澹台成德气呼呼地站起来摔杯子:“你们这样欺负本王,本王一定要向皇兄参你一本!”说完还踢了他两脚,让他滚蛋。那副样子就像是市井中耍赖的孩子,一点皇子的威严都没有。
谢罗依烧得头疼,即便这样等其他人都退出去后还是忍不住调侃他:“你又开始演戏了,也难怪他们不将你放眼里。”
澹台成德睨着她:“知道太多,死得快。”
她向他招招手:“澹台成德,你过来。”
他心里不想过去奈何脚不由心,被她拽住手,心也就软了下来。
谢罗依软软地道:“你在我身边我能睡得安稳些。”说完就爬上他的膝,闭上了眼睛。
他恼她喜欢直呼自己名讳,也恼她总是将自己当枕头当靠垫,但,就是拿她没办法。
说辞
直到谢罗依熟睡,澹台成德才悄悄起身离开,离开了这么多天他有太多事情要处理。
书房里燃起了灯,邕武在他出去的这几天可没闲着,不等澹台成德问他,他就主动汇报道:“按照殿下吩咐,属下去查了一下这个洪小胖,他是邹相田庄的管家李荚的远房亲戚,衢州人。前段时间才来京都投奔李荚,据说是因为衢州的一场洪灾导致父母双亡,在家乡已没有什么亲戚了。”
澹台成德不解:“衢州与惠川十万八千里,他一个小孩子怎么能知道惠川的事?”
邕武道:“确是衢州人,而且从未出过衢州。”
澹台成德思付道:“所以很有可能是邹相发现他是生面孔,正好让李荚派他来行刺本王?可是本王与邹相近日无怨往日无仇的,且不莫名其妙?”
平日不苟言笑的邕武也是个懂得拍马屁的小能手,急忙附和:“殿下英明。属下查到这个洪小胖在来京途中曾被山匪劫持,但后来不知怎么的就逃了出来。”
澹台成德问:“这伙山匪查过吗?”
邕武道:“是黑子山屠绵延的人。”
澹台成德道:“朝廷剿匪不利啊,黑子山的人还在蹦跶呢。”
“屠绵延诈死骗过了剿匪的厉观侯,再加上近几年黑子山一带并没有大的匪患,所以就……”邕武一边说一边琢磨着自家主子的脸色,大胆假设道,“或许也有官匪勾结的可能,毕竟厉观侯的风评不佳。
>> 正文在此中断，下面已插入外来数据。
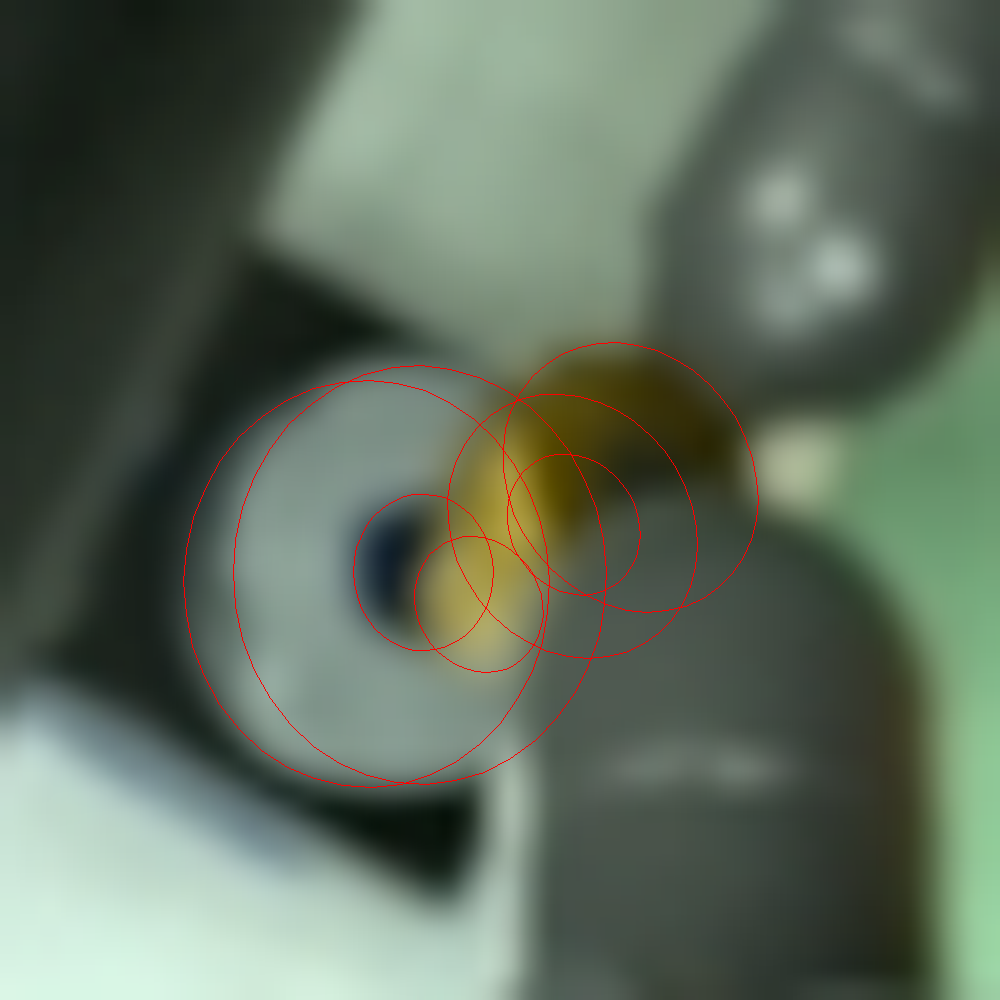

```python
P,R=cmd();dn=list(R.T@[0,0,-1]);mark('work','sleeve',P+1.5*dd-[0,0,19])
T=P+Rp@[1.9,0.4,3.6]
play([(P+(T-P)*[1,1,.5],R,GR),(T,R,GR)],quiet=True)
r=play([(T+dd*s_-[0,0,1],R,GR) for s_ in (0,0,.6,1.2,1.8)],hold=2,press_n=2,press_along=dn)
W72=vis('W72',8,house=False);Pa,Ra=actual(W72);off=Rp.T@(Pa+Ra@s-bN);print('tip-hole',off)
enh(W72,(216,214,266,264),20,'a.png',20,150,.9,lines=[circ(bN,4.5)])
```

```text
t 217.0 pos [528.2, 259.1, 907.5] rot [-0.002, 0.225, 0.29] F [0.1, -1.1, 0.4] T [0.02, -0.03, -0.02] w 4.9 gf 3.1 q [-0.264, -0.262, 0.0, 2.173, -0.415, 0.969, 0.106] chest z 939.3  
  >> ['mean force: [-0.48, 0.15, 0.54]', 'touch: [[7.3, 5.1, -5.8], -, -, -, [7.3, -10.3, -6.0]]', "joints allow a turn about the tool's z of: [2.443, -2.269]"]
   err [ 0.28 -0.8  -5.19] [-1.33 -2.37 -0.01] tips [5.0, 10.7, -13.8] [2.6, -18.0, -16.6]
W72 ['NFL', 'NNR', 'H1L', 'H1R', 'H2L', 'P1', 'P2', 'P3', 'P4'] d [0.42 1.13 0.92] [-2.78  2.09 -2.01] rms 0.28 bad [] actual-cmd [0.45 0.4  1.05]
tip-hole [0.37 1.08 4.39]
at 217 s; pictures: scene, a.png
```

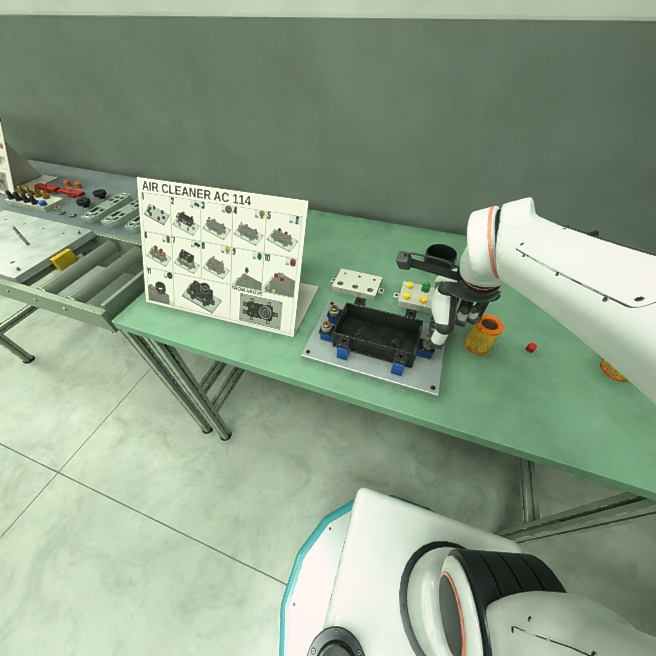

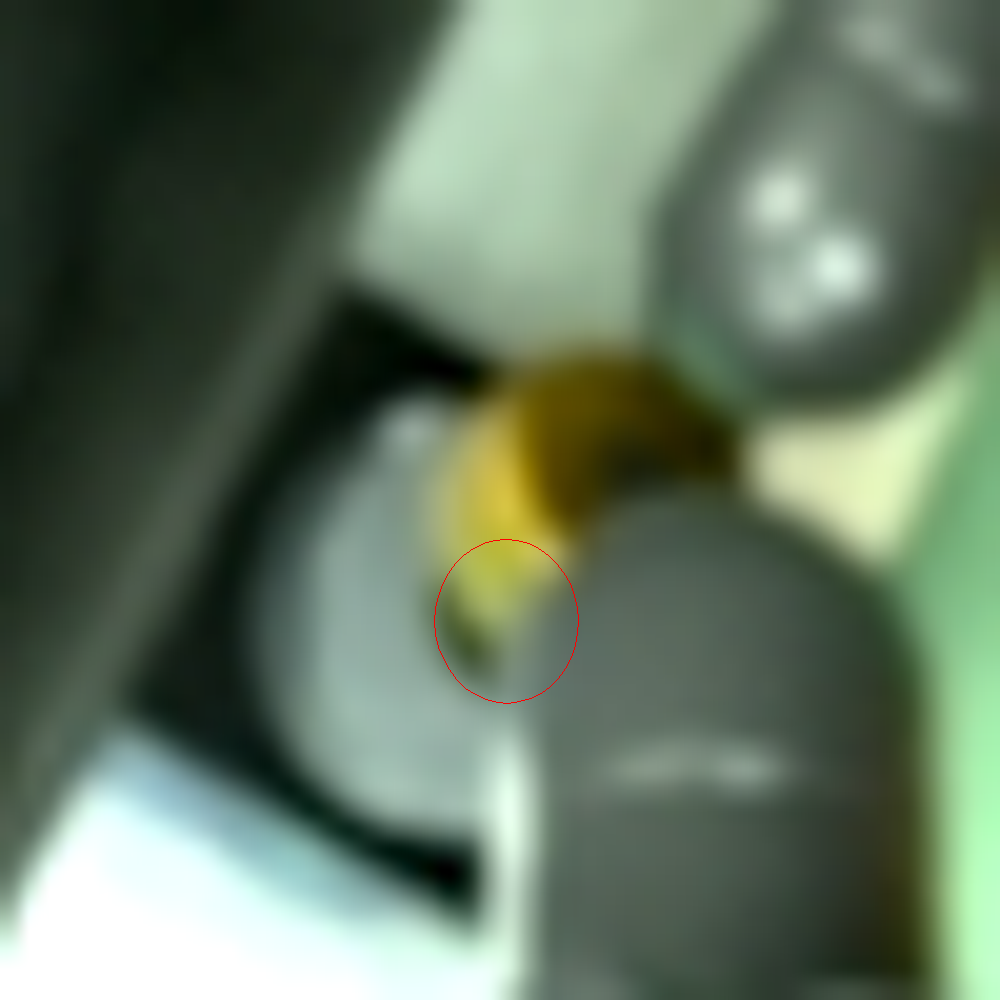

”
澹台成德道:“这么说这个洪小胖很有可能变成了屠绵延的人。屠绵延,一个山匪,什么时候不爱敛财反而乐衷于挑拨朝廷官员了?”
邕武道:“殿下的意思是,这事是有人在背后支持?并不是邹相与您过不去?”
澹台成德冷笑道:“邹进这个老滑头,他会给自己找这种麻烦?还做得这么明显?”